- Developer: Behaviour Interactive
- Publisher: Behaviour Interactive
- Platforms: Microsoft Windows PlayStation 4 Xbox One
- Release: August 14, 2018
- Genre: First-person shooter
- Mode: Multiplayer

= Deathgarden =

2018 asymmetrical multiplayer first-person shooter video game

Deathgarden was an asymmetrical multiplayer first-person shooter video game developed and published by Behaviour Interactive with gameplay similar to another of the studio's games, Dead by Daylight. It was initially launched on Steam Early Access in Summer 2018, and was later relaunched as Deathgarden: Bloodharvest in 2019. However, the same year, it ceased development and went free-to-play after failing to maintain a sufficient playerbase. The game pitted a single invincible Hunter against five Scavengers (previously called Runners) who had to try and escape. While praised by critics for its central concept and lore, it was also criticized for unbalanced gameplay caused by its asymmetrical design.
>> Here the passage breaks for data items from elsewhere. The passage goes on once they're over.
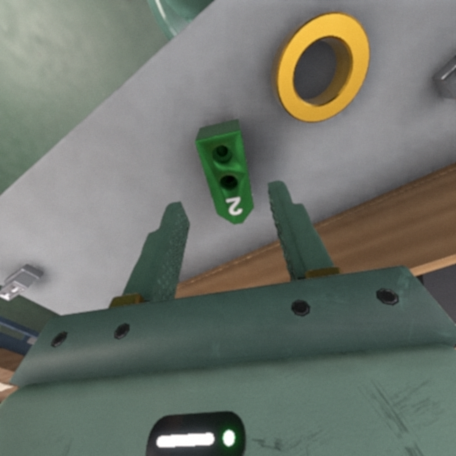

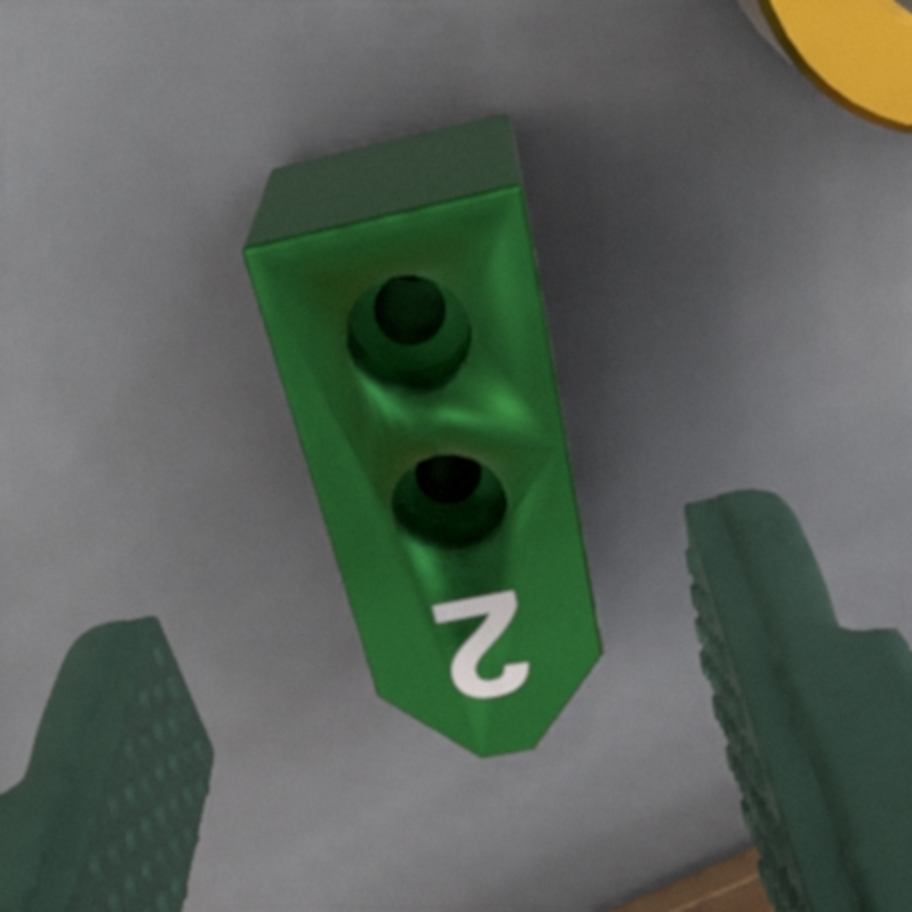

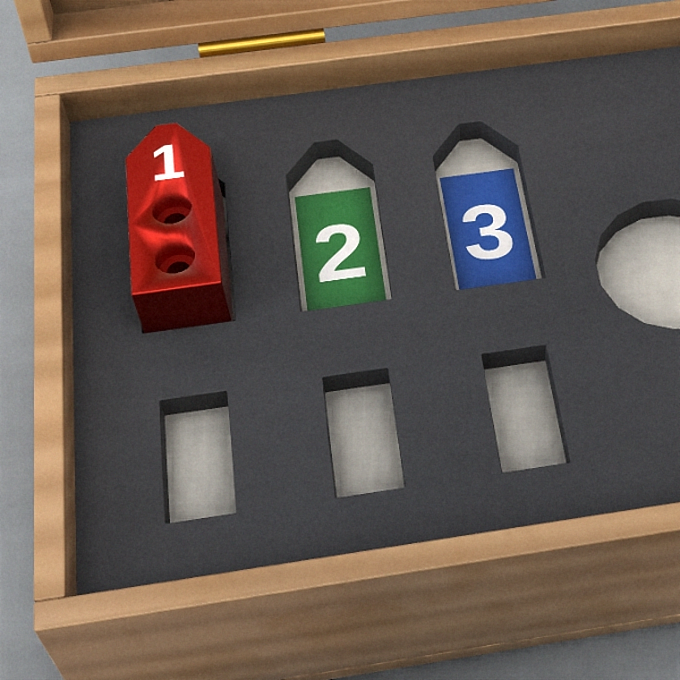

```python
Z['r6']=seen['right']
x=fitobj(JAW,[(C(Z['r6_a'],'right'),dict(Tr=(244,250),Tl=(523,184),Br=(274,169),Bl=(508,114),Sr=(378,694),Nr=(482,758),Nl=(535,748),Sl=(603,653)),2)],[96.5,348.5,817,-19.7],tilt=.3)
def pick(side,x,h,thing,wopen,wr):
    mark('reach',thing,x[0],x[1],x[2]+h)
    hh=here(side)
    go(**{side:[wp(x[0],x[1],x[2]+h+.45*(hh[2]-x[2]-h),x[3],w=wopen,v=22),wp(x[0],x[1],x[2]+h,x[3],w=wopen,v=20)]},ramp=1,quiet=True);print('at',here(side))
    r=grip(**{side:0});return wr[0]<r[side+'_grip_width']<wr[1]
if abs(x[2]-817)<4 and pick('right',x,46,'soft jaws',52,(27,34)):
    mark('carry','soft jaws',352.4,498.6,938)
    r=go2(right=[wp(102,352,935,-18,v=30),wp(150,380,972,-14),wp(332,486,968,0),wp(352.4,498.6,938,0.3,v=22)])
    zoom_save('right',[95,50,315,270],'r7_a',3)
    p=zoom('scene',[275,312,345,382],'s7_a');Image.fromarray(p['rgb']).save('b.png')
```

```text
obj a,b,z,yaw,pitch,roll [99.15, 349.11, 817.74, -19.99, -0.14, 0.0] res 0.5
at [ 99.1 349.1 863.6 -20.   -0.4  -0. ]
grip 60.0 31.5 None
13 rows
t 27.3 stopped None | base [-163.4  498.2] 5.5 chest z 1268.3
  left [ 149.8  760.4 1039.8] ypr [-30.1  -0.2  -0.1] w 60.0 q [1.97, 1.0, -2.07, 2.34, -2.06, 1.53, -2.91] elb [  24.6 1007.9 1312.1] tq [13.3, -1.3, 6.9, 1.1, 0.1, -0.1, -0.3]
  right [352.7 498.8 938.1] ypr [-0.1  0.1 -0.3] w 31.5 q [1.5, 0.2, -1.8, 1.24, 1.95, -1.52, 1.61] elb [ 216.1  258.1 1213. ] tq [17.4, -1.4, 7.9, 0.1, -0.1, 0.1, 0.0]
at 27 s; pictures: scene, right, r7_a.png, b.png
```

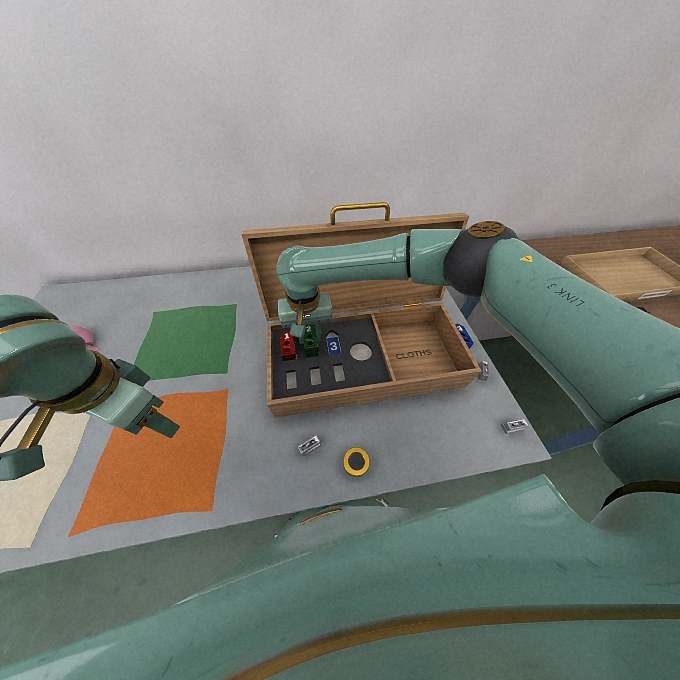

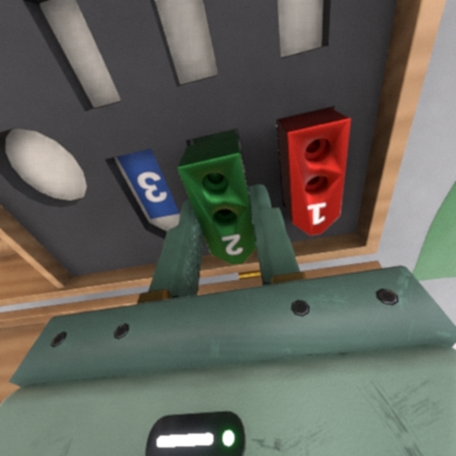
On 12 August 2020, the game's servers closed.

== Plot ==
In the story of the relaunched version of the game, the Bloodharvest is the only way for the Scavengers to earn a spot in the rare, high-class Enclaves that are left after a global apocalypse.

== Gameplay ==
Each map was randomized upon the start of every round. The Scavengers had to capture control points that grant them a chance to escape, but could not kill the Hunter. The Hunter, who was the only character who got a gun, had to shoot Scavengers to knock them down and was then able to execute them. If the Hunter killed all of the Scavengers, they would win. If the Hunter did not choose to execute the Scavengers immediately, they earned bonus experience. However, a "mercy" mechanic was added later in development that allowed Runners one knockdown and respawn before they could be executed because the instant execute was still used too commonly.

== Development ==
The game suffered from a troubled early development, with the playerbase drying up only a few days after it released on Early Access. Rather than cancelling the game, the developers decided to continue developing and relaunch the game as Deathgarden: Bloodharvest.

== Reception ==
Cass Marshall of Polygon called the game "The Hunger Games combined with Judge Dredd", praising the concept of the game, but criticizing the maps as "disappointing" due to their generic nature, and calling Hunters too powerful when played by a skilled player, despite Scavengers being more fun to play.